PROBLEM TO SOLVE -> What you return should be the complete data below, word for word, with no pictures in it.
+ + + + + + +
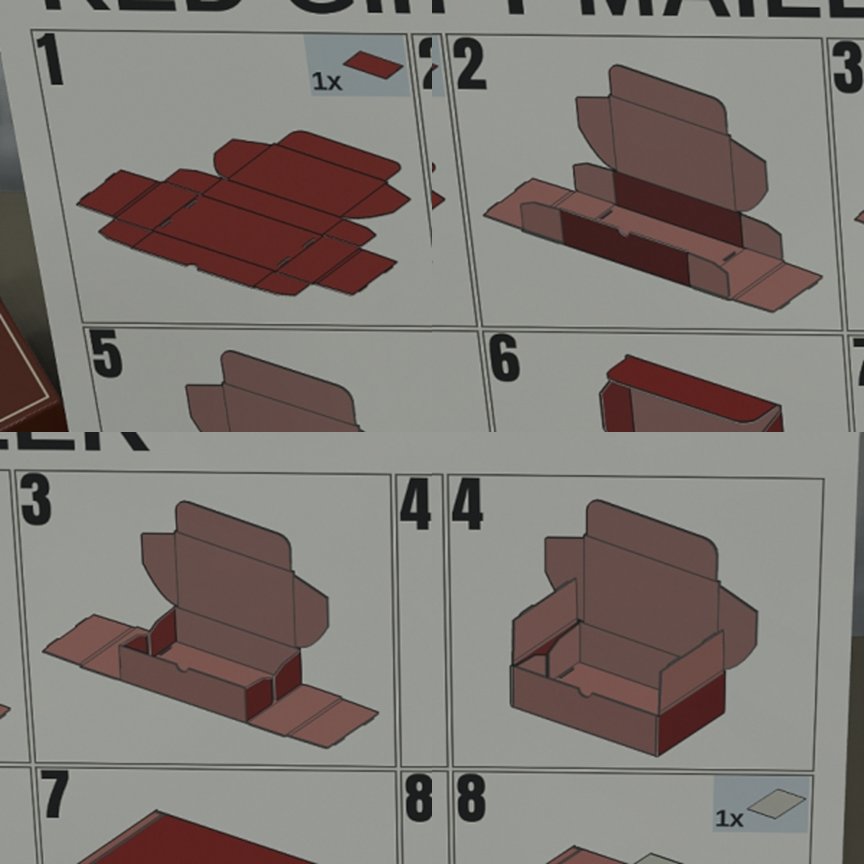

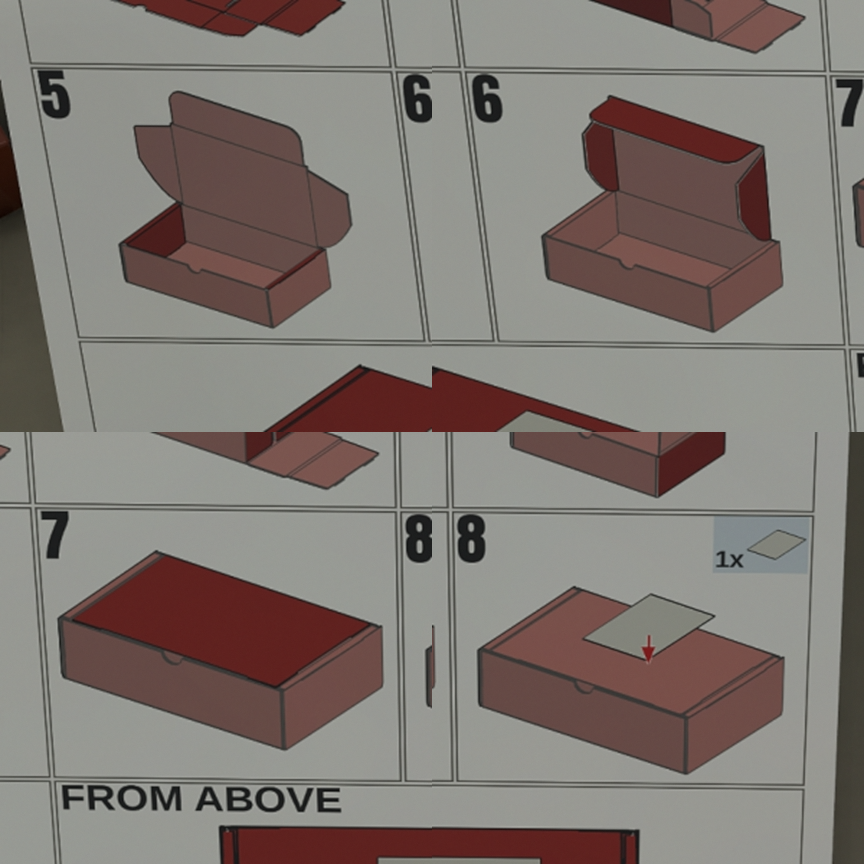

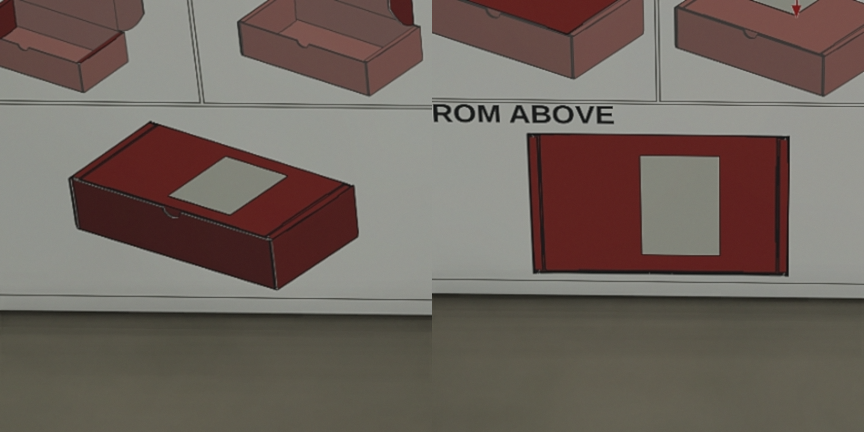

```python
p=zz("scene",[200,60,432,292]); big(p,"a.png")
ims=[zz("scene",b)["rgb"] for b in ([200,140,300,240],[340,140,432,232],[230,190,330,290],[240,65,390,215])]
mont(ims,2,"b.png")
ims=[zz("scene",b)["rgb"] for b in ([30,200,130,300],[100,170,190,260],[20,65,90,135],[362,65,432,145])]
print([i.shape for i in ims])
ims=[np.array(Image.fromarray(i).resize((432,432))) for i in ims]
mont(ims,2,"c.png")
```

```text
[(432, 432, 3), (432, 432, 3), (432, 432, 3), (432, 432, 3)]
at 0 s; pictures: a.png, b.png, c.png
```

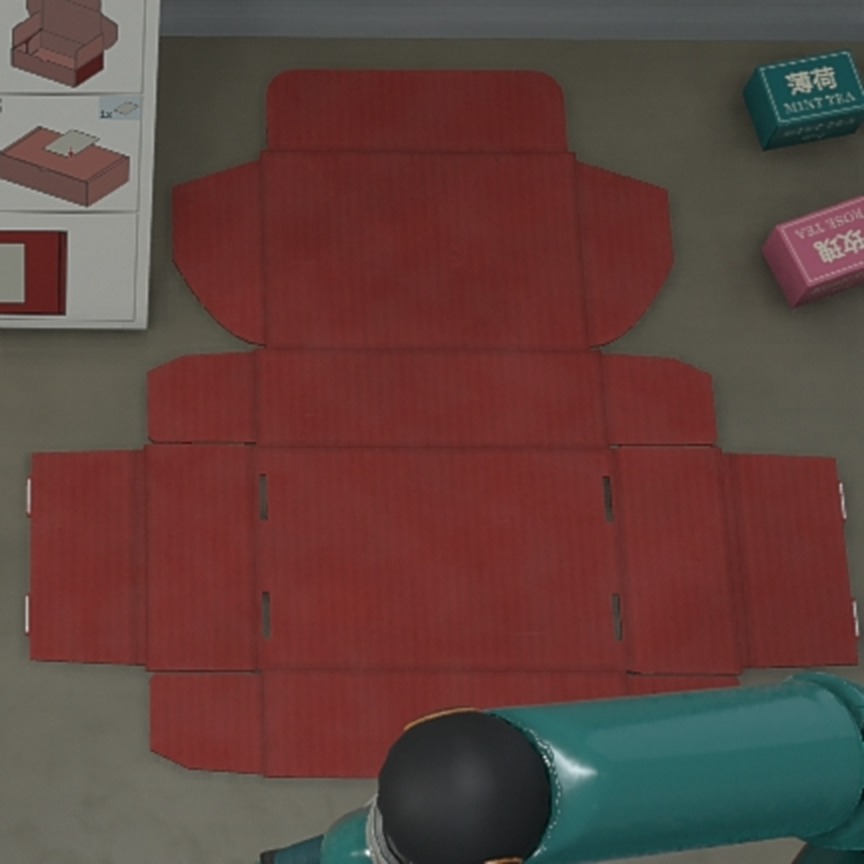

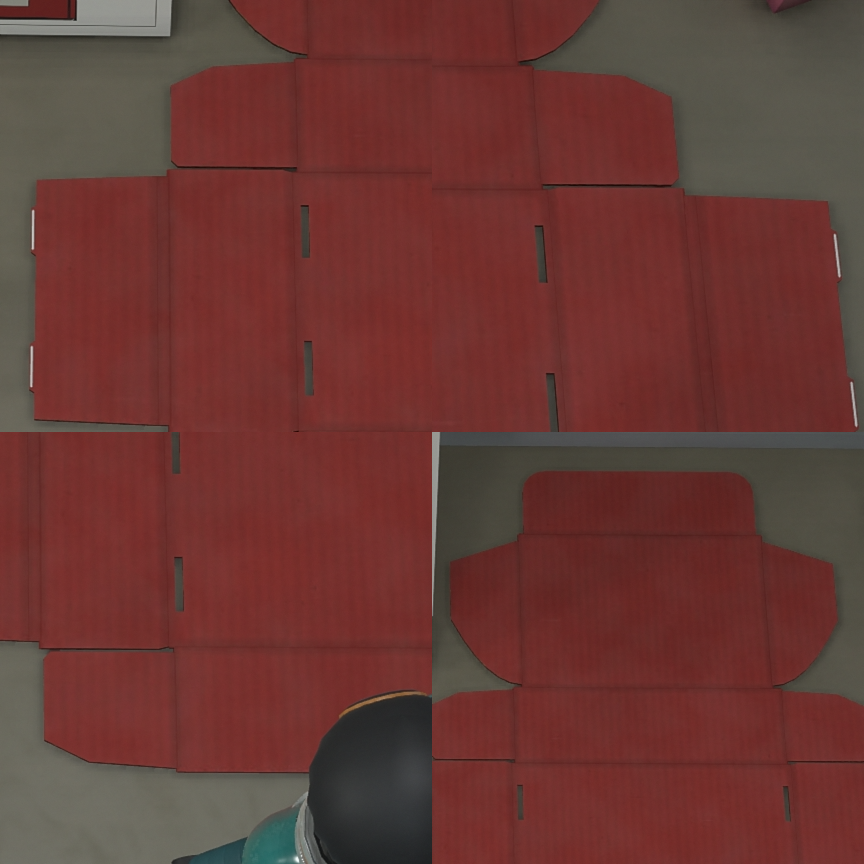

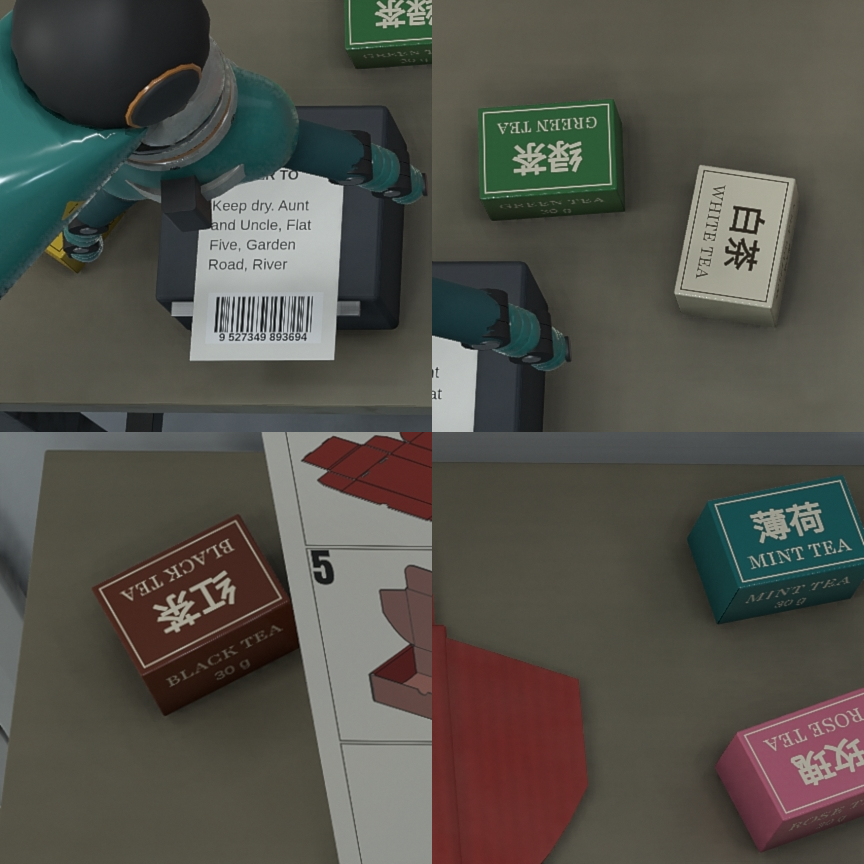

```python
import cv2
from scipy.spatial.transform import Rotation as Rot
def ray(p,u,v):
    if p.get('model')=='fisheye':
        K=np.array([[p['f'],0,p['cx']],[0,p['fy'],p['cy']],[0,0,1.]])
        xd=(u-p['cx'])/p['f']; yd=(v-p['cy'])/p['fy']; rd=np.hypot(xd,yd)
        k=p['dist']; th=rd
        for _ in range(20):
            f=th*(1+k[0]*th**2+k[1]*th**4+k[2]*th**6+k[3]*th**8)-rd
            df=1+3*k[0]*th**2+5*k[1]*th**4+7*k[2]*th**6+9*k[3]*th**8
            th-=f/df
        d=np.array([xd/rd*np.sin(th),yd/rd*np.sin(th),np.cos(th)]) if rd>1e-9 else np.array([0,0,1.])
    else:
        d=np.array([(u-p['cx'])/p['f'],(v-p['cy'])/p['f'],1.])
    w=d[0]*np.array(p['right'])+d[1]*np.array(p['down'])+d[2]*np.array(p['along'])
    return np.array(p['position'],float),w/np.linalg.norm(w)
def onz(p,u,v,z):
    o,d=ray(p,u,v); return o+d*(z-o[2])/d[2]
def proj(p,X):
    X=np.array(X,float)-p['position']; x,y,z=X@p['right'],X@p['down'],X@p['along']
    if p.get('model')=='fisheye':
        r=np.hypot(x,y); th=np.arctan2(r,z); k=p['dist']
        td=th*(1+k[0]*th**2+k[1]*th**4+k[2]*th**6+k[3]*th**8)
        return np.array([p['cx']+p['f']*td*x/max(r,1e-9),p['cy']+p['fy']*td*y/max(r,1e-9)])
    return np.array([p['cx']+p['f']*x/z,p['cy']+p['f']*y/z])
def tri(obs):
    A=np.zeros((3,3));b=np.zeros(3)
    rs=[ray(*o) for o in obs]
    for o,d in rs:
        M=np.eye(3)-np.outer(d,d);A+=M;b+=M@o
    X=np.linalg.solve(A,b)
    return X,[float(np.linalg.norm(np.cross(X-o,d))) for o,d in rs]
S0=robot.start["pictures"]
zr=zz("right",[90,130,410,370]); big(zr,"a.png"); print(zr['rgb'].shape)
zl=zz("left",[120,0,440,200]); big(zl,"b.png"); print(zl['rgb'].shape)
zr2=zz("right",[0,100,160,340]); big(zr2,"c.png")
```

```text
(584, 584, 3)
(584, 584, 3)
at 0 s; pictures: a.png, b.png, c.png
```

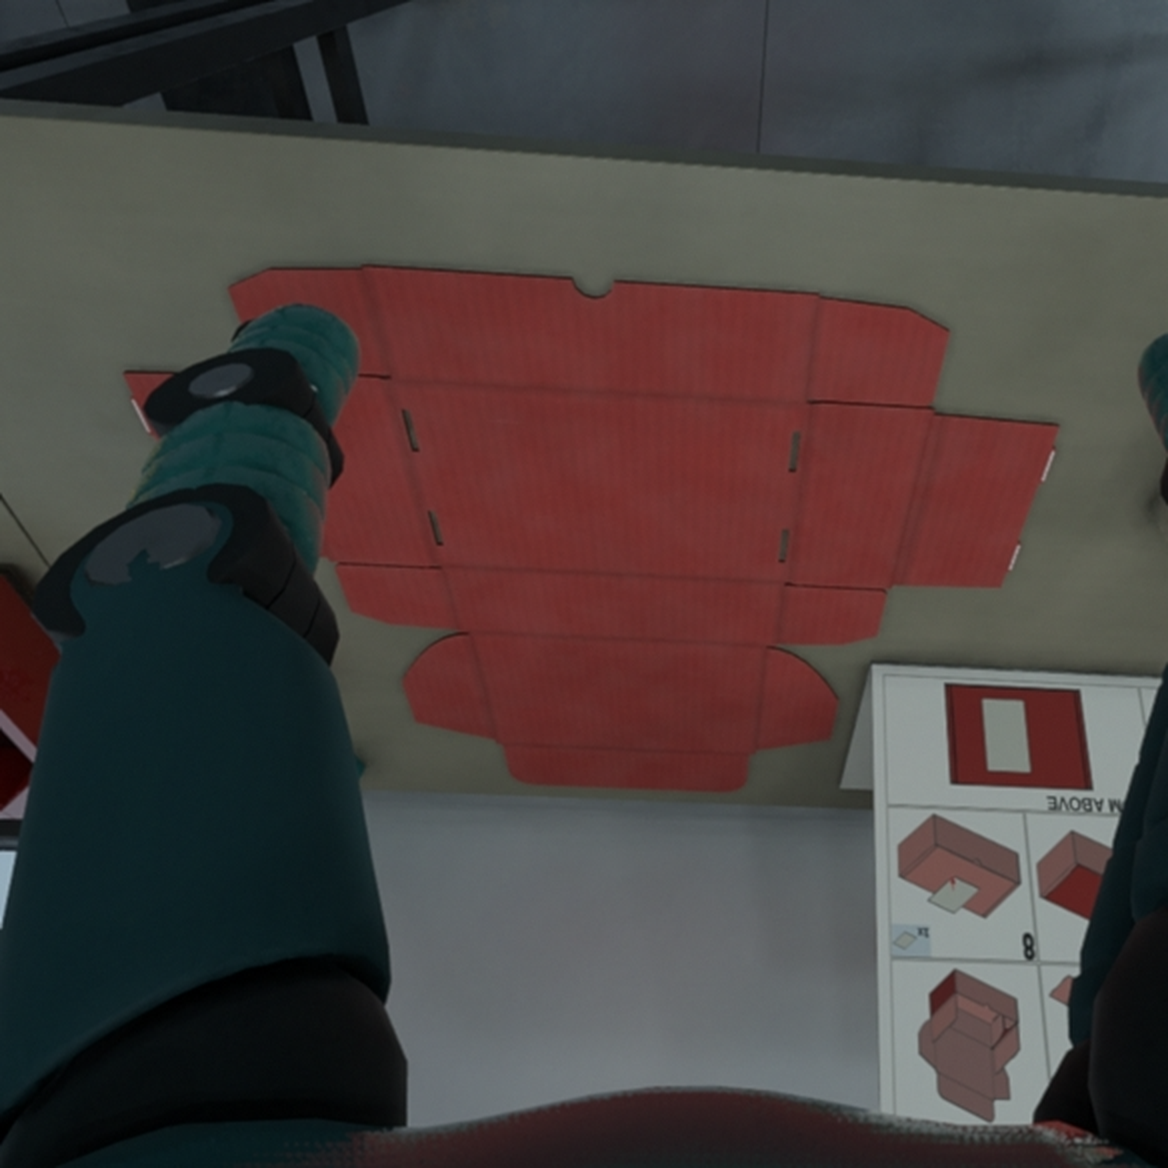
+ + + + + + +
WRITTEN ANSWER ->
```python
p=zz("scene",[200,60,432,292]); big(p,"a.png")
ims=[zz("scene",b)["rgb"] for b in ([200,140,300,240],[340,140,432,232],[230,190,330,290],[240,65,390,215])]
mont(ims,2,"b.png")
ims=[zz("scene",b)["rgb"] for b in ([30,200,130,300],[100,170,190,260],[20,65,90,135],[362,65,432,145])]
print([i.shape for i in ims])
ims=[np.array(Image.fromarray(i).resize((432,432))) for i in ims]
mont(ims,2,"c.png")
```

```text
[(432, 432, 3), (432, 432, 3), (432, 432, 3), (432, 432, 3)]
at 0 s; pictures: a.png, b.png, c.png
```




```python
import cv2
from scipy.spatial.transform import Rotation as Rot
def ray(p,u,v):
    if p.get('model')=='fisheye':
        K=np.array([[p['f'],0,p['cx']],[0,p['fy'],p['cy']],[0,0,1.]])
        xd=(u-p['cx'])/p['f']; yd=(v-p['cy'])/p['fy']; rd=np.hypot(xd,yd)
        k=p['dist']; th=rd
        for _ in range(20):
            f=th*(1+k[0]*th**2+k[1]*th**4+k[2]*th**6+k[3]*th**8)-rd
            df=1+3*k[0]*th**2+5*k[1]*th**4+7*k[2]*th**6+9*k[3]*th**8
            th-=f/df
        d=np.array([xd/rd*np.sin(th),yd/rd*np.sin(th),np.cos(th)]) if rd>1e-9 else np.array([0,0,1.])
    else:
        d=np.array([(u-p['cx'])/p['f'],(v-p['cy'])/p['f'],1.])
    w=d[0]*np.array(p['right'])+d[1]*np.array(p['down'])+d[2]*np.array(p['along'])
    return np.array(p['position'],float),w/np.linalg.norm(w)
def onz(p,u,v,z):
    o,d=ray(p,u,v); return o+d*(z-o[2])/d[2]
def proj(p,X):
    X=np.array(X,float)-p['position']; x,y,z=X@p['right'],X@p['down'],X@p['along']
    if p.get('model')=='fisheye':
        r=np.hypot(x,y); th=np.arctan2(r,z); k=p['dist']
        td=th*(1+k[0]*th**2+k[1]*th**4+k[2]*th**6+k[3]*th**8)
        return np.array([p['cx']+p['f']*td*x/max(r,1e-9),p['cy']+p['fy']*td*y/max(r,1e-9)])
    return np.array([p['cx']+p['f']*x/z,p['cy']+p['f']*y/z])
def tri(obs):
    A=np.zeros((3,3));b=np.zeros(3)
    rs=[ray(*o) for o in obs]
    for o,d in rs:
        M=np.eye(3)-np.outer(d,d);A+=M;b+=M@o
    X=np.linalg.solve(A,b)
    return X,[float(np.linalg.norm(np.cross(X-o,d))) for o,d in rs]
S0=robot.start["pictures"]
zr=zz("right",[90,130,410,370]); big(zr,"a.png"); print(zr['rgb'].shape)
zl=zz("left",[120,0,440,200]); big(zl,"b.png"); print(zl['rgb'].shape)
zr2=zz("right",[0,100,160,340]); big(zr2,"c.png")
```

```text
(584, 584, 3)
(584, 584, 3)
at 0 s; pictures: a.png, b.png, c.png
```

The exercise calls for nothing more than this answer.